Eurostudent

Portal dla studentów - kariera, praktyki, staże, praca, studia, rozrywka, konkursy. Magazyn Eurostudent

Sprawić, by ekologia była sexy

Ponad 50 młodych ludzi z czterech kontynentów, dla których ekologia to nie tylko kolejne modne słowo, spotkało się w Niemczech na tygodniowej konferencji w Leverkusen poświęconej problemom ochrony środowiska.
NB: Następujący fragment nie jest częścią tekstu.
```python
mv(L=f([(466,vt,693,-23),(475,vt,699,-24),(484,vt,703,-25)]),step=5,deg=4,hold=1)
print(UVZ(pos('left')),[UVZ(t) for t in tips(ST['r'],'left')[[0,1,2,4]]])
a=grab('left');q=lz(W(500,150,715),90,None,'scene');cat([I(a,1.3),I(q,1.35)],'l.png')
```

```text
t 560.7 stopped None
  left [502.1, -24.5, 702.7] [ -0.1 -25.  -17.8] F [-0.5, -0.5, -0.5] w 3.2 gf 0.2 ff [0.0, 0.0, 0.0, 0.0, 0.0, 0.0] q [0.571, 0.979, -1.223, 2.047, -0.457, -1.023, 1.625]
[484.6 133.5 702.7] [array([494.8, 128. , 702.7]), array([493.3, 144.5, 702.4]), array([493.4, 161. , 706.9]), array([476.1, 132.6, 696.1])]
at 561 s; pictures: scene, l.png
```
Ponad 50 młodych ludzi z czterech kontynentów, dla których ekologia to nie tylko kolejne modne słowo, spotkało się w Niemczech na tygodniowej konferencji w Leverkusen poświęconej problemom ochrony środowiska. Udział w tej imprezie był jedną z nagród za zwycięstwo w krajowej edycji konkursu „Ambasador Zrównoważonego Rozwoju” organizowanego przez firmę Bayer i UNEP, Program Narodów Zjednoczonych ds. Ochrony Środowiska.

Każdy z uczestników programu przygotował projekt dotyczący szeroko pojętej ekologii. Tematyka prac była tak pojemna, że mieściła zarówno wykorzystywanie odpadów plastikowych w produkcji benzyny (zdobywczyni Grand Prix w Polsce, Justyna Krajewska), jak i propagowanie ekologicznego trybu życia u dzieci poprzez teatr lalek (Hunsul Khatimah z Indonezji).
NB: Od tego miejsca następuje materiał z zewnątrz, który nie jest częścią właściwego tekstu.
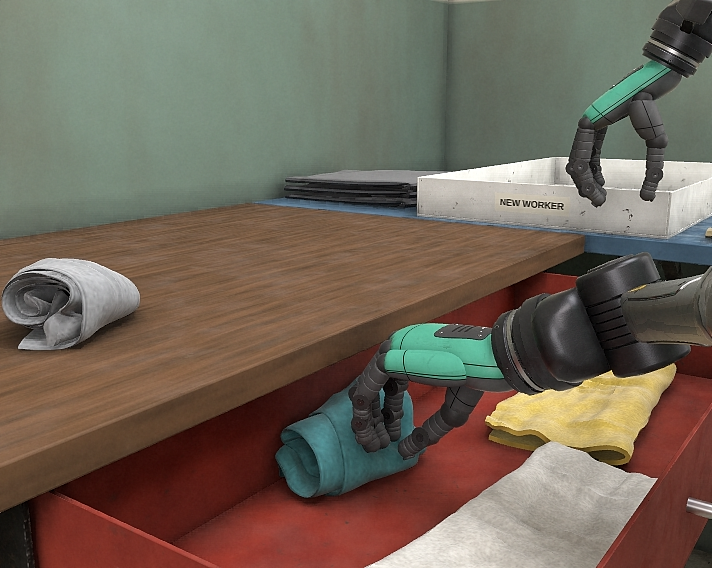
Młodzi ekolodzy na warsztatach poświęconych ochronie roślin mieli okazję dowiedzieć się, na jakim etapie rozwoju są badania nad preparatami umożliwiającymi uprawę tam, gdzie w normalnych warunkach jest ona niemożliwa. Poruszano także niezwykle chodliwy ostatnio temat biopaliw.

Ponadto, prowadzono wiele twórczych dyskusji nad rozmaitymi problemami np. jak upowszechnić ideę kupowania produktów przyjaznych środowisku, czyli – jak określił to jeden z prelegentów, dr Ulrich Bornewasser – jak sprawić, by ekologia była sexy. – Musimy przekonać wielkie i najpopularniejsze domy mody, jak Dior czy Chanel, by lansowały ekologię – proponowała Ruchi Jain z Indii. Receptę jak to zrobić, podał Renzo R. Guinto z Filipin: – To przede wszystkim presja mediów pomoże odnieść sukces w promocji ekologicznego stylu życia i ekologicznych produktów.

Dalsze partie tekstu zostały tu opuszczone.